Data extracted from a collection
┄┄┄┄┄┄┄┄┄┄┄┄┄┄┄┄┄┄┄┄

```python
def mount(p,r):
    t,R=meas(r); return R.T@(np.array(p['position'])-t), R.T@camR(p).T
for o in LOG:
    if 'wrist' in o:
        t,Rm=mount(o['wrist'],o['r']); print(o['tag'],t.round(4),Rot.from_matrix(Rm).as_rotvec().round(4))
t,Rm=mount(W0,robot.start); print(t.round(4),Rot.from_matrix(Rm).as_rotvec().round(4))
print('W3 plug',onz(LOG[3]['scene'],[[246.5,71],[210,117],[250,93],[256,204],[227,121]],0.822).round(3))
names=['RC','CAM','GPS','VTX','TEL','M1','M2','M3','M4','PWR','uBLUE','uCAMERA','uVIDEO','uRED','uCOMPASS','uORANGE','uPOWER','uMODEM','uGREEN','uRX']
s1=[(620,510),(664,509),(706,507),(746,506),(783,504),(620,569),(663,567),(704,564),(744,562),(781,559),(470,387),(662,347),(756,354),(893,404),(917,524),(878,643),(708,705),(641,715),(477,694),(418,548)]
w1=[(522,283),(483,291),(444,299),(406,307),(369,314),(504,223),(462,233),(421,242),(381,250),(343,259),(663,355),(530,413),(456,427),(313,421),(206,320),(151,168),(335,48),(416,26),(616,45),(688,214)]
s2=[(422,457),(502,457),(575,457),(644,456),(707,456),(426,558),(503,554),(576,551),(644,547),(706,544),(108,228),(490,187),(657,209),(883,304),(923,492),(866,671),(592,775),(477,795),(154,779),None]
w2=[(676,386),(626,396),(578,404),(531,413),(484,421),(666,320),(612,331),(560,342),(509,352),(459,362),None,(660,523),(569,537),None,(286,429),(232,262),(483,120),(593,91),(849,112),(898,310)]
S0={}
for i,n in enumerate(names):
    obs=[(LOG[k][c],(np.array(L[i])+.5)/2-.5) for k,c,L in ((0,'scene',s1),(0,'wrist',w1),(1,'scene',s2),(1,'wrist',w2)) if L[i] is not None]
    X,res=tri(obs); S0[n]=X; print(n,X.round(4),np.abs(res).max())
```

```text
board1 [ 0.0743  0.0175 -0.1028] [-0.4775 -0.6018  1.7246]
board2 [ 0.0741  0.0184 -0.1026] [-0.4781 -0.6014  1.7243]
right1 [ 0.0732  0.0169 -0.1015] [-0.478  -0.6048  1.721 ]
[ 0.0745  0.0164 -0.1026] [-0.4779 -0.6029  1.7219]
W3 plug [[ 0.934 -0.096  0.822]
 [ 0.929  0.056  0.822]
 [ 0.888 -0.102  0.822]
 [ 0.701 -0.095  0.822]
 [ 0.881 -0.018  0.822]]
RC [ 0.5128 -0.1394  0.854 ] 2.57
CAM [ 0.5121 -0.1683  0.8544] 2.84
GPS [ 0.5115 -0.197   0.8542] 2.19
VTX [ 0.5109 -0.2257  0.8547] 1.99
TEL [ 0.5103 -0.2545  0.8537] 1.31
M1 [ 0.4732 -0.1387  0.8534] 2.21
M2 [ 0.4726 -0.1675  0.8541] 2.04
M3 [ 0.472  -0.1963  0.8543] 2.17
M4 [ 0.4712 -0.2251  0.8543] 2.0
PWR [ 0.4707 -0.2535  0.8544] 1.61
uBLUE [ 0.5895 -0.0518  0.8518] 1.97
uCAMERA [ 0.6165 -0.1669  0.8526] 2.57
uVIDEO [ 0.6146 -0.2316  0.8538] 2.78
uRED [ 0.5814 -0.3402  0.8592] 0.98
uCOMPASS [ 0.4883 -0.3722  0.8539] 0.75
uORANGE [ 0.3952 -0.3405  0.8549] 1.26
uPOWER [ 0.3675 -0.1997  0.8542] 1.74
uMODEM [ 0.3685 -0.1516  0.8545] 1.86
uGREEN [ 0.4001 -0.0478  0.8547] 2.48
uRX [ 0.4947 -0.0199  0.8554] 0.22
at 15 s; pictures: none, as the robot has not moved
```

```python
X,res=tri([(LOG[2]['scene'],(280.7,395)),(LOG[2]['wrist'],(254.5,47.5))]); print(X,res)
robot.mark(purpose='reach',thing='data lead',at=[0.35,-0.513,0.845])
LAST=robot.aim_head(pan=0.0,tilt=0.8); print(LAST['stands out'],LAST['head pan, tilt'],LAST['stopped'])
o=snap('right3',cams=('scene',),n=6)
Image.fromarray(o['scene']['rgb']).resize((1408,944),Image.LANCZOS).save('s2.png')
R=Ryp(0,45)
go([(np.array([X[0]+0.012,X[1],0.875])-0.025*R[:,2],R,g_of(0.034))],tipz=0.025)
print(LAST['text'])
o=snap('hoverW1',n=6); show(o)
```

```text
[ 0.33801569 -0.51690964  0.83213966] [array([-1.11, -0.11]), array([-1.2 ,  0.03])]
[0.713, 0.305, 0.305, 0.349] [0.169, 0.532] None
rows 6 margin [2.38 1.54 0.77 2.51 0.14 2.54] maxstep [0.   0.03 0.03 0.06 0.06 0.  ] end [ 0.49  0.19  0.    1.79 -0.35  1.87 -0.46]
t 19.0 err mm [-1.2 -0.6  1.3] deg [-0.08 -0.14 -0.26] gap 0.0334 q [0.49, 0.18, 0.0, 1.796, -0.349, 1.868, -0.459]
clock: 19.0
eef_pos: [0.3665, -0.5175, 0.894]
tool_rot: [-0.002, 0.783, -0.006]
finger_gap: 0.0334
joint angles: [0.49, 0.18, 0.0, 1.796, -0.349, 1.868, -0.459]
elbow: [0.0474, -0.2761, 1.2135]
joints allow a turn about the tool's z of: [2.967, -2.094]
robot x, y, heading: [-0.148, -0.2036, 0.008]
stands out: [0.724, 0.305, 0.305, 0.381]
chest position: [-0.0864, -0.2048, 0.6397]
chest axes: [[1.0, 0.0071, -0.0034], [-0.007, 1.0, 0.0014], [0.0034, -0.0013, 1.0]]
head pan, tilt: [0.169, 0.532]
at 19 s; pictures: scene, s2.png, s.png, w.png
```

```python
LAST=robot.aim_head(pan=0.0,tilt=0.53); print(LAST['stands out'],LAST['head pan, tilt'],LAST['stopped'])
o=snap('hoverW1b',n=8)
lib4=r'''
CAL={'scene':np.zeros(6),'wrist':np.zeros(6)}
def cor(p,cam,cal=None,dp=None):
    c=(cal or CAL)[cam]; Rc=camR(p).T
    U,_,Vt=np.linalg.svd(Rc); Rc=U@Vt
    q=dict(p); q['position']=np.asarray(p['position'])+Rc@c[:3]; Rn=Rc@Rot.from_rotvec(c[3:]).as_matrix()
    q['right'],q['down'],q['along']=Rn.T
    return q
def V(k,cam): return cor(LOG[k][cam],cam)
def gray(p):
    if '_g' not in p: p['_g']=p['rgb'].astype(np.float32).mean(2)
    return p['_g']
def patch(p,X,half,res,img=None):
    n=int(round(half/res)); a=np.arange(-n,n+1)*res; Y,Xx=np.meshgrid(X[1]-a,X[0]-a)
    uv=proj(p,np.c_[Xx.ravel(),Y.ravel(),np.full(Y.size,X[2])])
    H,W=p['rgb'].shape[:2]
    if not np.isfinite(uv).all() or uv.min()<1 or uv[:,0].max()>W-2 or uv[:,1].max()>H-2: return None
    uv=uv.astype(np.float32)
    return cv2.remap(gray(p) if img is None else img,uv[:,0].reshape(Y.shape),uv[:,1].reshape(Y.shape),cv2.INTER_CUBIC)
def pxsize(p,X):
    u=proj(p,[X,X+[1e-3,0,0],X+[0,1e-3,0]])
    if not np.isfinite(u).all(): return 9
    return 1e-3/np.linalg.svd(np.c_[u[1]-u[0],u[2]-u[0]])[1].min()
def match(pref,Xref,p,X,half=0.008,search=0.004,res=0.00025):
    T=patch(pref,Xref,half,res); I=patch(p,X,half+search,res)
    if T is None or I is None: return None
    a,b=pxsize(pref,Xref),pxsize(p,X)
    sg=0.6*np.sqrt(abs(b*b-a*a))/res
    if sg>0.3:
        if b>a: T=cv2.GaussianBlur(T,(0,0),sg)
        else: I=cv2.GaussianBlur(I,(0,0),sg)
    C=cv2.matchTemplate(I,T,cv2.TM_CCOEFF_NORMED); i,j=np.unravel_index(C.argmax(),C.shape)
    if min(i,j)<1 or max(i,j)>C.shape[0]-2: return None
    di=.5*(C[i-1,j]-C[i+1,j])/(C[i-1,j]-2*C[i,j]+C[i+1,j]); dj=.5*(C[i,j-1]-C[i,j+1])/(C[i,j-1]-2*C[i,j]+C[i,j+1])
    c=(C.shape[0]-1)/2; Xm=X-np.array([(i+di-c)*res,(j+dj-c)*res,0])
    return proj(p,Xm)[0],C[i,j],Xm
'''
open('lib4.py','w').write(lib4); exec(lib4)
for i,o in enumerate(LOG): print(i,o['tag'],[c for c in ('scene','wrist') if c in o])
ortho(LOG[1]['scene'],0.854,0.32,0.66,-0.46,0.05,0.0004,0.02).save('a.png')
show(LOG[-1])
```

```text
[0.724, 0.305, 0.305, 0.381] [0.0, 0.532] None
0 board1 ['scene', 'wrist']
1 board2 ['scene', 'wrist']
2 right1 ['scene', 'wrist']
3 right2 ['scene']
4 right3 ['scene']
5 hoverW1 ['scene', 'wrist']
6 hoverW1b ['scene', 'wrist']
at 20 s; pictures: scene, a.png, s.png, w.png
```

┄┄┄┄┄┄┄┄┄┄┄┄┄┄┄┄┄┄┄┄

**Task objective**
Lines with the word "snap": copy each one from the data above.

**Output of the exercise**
o=snap('right3',cams=('scene',),n=6)
o=snap('hoverW1',n=6); show(o)
o=snap('hoverW1b',n=8)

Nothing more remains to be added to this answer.